Las selenoproteínas son una familia de proteínas que se caracterizan por presentar una selenocisteína (U) en su secuencia, que se corresponde con un codón TGA (STOP) en el mRNA. Este hecho dificulta considerablemente la predicción y anotación de selenoproteínas en un genoma recién secuenciado. La incorporación de una selenocisteína requiere una maquinaria de traducción específica que permita decodificar este codón y diferenciarlo de un verdadero codón STOP. La importancia de este aminoácido radica en su implicación en procesos biológicos como el correcto funcionamiento del sistema inmunitario y la función tiroidea, la protección antitumoral, la homeostasis REDOX y el efecto antioxidante que protege del daño celular causado por las especies reactivas de oxígeno (ROS).

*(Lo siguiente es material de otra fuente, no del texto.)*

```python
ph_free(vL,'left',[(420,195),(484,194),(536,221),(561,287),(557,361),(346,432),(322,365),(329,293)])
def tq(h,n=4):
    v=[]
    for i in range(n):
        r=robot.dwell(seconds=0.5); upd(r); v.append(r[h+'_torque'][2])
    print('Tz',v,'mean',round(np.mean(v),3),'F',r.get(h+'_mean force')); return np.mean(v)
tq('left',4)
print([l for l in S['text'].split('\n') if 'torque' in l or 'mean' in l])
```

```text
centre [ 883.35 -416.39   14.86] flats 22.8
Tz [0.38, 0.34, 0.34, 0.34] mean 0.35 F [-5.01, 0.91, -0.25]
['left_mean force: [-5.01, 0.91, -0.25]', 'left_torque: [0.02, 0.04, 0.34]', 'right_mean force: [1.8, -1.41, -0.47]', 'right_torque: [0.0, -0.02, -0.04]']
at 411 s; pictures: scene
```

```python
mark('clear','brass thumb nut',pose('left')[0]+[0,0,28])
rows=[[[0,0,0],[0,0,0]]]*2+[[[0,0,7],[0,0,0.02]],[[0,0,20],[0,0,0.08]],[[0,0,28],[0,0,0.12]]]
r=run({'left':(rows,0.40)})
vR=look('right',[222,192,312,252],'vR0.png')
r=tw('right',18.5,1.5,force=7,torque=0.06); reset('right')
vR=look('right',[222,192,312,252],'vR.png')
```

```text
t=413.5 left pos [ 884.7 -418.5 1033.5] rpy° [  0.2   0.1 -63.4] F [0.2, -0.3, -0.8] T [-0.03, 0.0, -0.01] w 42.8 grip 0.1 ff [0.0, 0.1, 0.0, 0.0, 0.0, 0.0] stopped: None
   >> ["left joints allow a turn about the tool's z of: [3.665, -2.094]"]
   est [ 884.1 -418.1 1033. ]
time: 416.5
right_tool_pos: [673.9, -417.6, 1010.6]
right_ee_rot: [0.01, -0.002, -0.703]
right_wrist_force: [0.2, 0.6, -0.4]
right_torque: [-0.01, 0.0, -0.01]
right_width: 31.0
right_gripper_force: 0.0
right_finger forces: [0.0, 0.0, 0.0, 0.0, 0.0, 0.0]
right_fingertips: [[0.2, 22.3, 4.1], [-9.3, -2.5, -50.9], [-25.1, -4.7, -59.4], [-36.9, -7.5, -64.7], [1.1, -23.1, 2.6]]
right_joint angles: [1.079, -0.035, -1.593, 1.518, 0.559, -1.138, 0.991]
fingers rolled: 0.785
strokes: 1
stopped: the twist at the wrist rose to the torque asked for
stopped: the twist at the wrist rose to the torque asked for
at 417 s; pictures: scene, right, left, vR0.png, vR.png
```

Desde el descubrimiento de este aminoácido, se han analizado diferentes genomas y caracterizado sus selenoproteínas. El objetivo de este trabajo es la búsqueda de las selenoproteínas de Alligator mississippiensis mediante herramientas bioinformáticas a partir de las selenoproteínas del genoma humano y el genoma de Pelodiscus sinensis, ya que esta última es una especie filogenéticamente más cercana a Alligator mississippiensis. Se llevo a cabo este análisis mediante softwares informáticos tBLASTn, Exonerate y Genewise, que permiten alinear y comparar secuencias de especies distintas. Asimismo, se realizó una búsqueda de elementos SECIS mediante el software SECISearch3. Estos elementos son, junto con la identificación de codones STOP que codifiquen para selenocisteínas, el segundo criterio para la caracterización de selenoproteínas.

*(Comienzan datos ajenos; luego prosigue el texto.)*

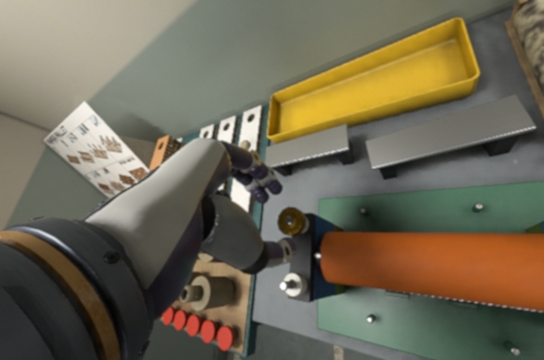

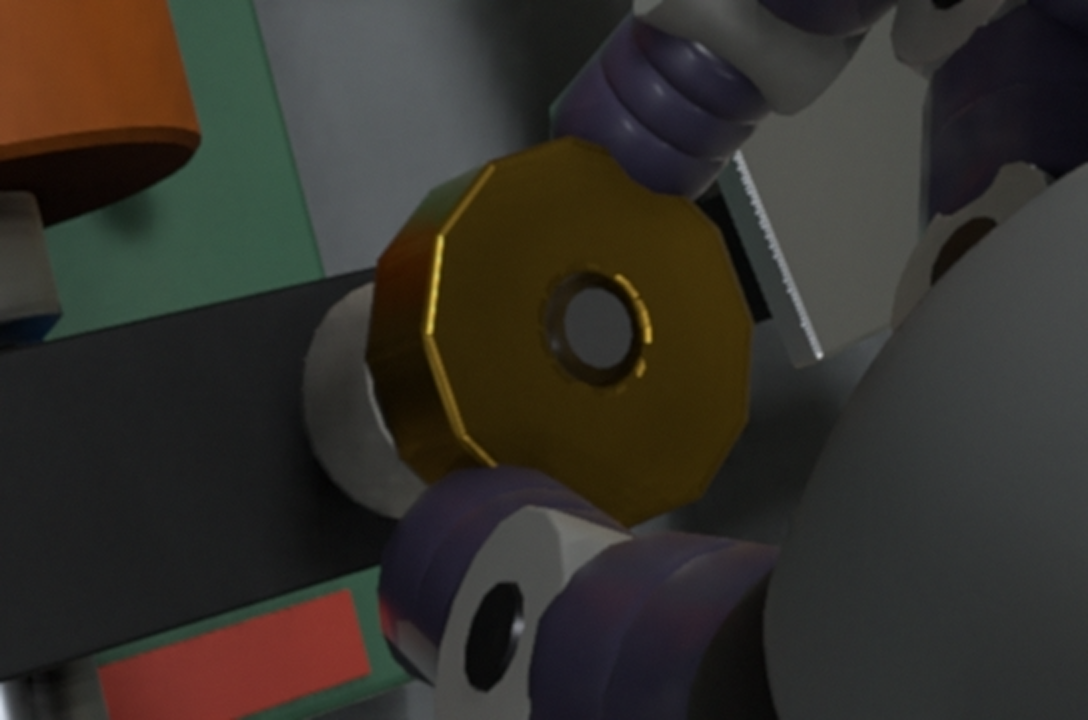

Por un lado, se ha podido concluir que el genoma de Alligator mississippiensis contiene 21 selenoproteínas conservadas de las 25 que conforman el selenoproteoma de Homo sapiens. Cabe destacar que estas 21 selenoproteínas incluyen los casos de SelK, SelN y SelP, cuyos alineamientos con las querys humanas no fueron óptimos, por lo que fue necesario realizar el alineamiento con las querys de Pelodiscus sinensis. Por otro lado, los resultados obtenidos indican que SelV, GPX4, Sel15 y TR3 no se encuentran presentes en el genoma de Alligator mississippiensis.

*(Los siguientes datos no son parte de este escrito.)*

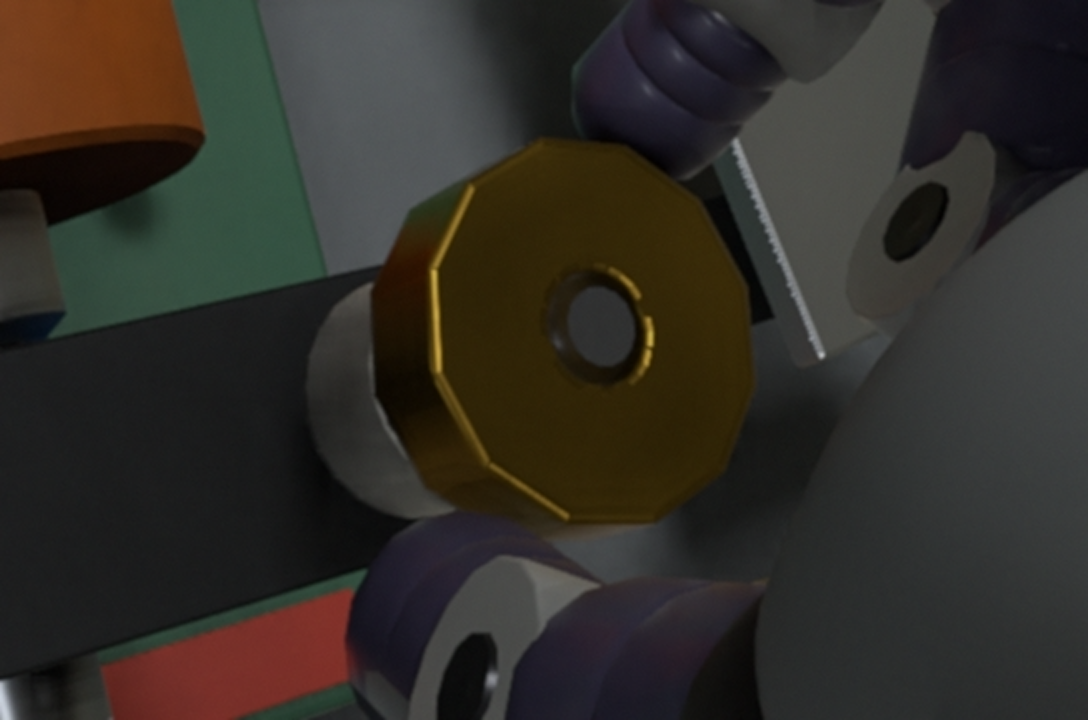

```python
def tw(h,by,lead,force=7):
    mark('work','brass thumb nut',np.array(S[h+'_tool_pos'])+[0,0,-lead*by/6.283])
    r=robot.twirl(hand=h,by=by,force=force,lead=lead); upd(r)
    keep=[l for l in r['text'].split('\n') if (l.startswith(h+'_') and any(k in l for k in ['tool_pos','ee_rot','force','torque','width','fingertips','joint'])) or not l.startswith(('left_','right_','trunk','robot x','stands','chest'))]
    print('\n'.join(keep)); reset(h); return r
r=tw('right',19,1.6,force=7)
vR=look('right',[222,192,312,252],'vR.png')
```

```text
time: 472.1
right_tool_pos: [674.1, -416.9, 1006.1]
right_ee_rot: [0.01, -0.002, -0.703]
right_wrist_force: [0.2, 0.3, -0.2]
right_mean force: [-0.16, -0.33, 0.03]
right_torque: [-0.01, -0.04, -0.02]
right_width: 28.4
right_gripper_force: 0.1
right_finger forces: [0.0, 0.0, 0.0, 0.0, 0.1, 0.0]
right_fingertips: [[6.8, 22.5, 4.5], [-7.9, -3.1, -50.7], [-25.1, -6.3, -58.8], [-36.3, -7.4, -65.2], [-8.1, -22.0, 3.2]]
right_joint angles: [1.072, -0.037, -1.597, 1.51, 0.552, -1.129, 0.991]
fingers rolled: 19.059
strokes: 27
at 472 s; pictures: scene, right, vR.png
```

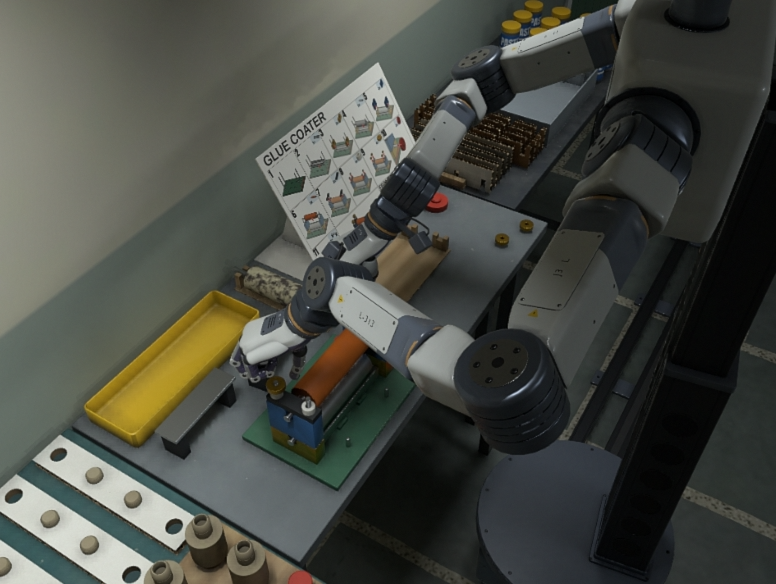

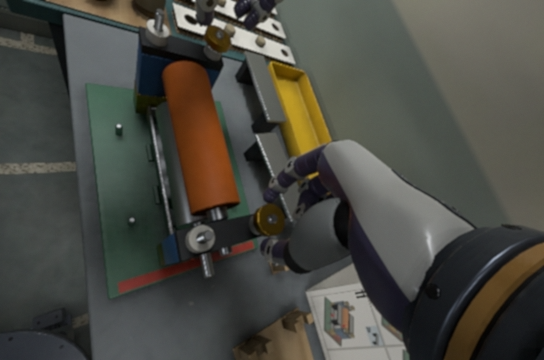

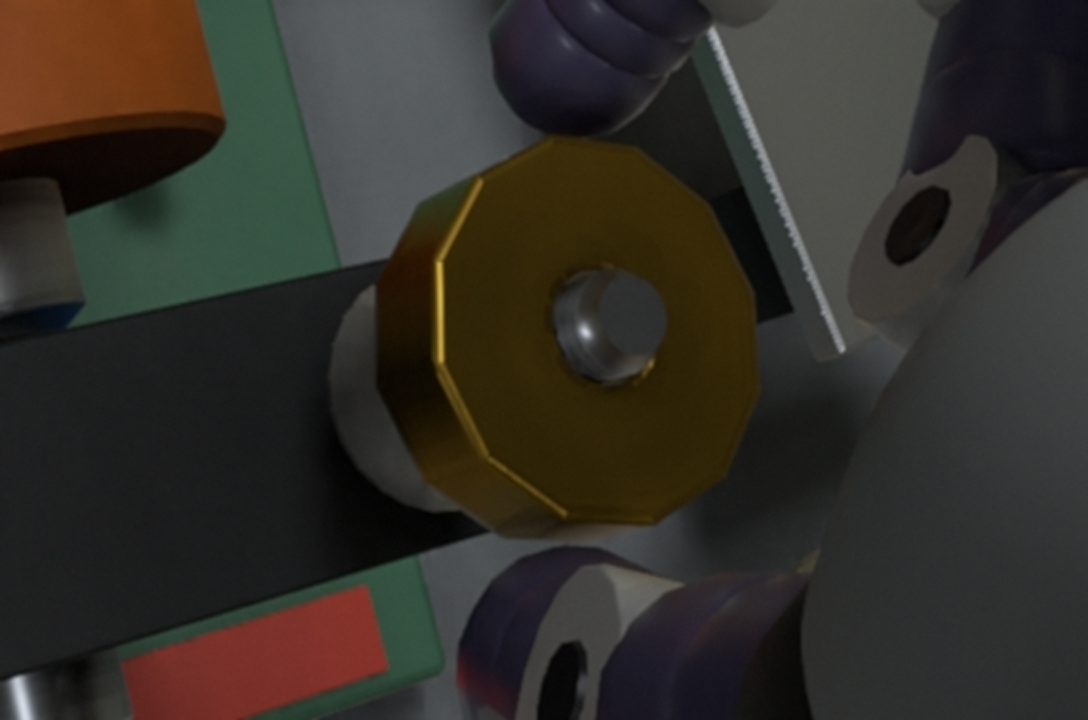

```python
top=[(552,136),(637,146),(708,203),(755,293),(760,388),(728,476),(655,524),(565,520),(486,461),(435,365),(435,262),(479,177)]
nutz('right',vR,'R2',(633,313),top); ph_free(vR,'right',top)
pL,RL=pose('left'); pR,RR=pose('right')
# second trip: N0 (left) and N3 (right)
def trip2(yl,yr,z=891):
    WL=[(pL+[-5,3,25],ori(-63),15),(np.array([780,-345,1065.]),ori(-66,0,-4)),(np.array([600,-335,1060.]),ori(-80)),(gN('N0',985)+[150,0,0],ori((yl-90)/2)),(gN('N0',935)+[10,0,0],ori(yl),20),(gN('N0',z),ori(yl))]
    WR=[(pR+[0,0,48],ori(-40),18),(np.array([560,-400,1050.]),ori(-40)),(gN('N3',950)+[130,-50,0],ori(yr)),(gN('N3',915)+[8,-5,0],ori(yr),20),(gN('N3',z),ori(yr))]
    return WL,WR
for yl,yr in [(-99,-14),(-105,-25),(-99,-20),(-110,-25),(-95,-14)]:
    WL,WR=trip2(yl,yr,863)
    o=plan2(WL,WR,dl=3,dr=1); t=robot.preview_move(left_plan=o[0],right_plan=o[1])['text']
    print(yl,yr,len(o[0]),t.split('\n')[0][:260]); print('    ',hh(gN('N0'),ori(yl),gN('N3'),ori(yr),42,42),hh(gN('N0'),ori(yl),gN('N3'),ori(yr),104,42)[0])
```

También cabe mencionar que no se ha identificado ningún homólogo en cisteína, mientras que sí que se ha podido confirmar la existencia de las proteínas que forman parte de la maquinaria de biosíntesis de las selenoproteínas conservadas en el genoma de Alligator mississippiensis.
Por último, no se puede descartar la existencia de otras selenoproteínas en el genoma de Alligator mississippiensis. Sería necesario extender este estudio utilizando querys de especies más cercanas a la especie de interés para aumentar la robustez de los resultados.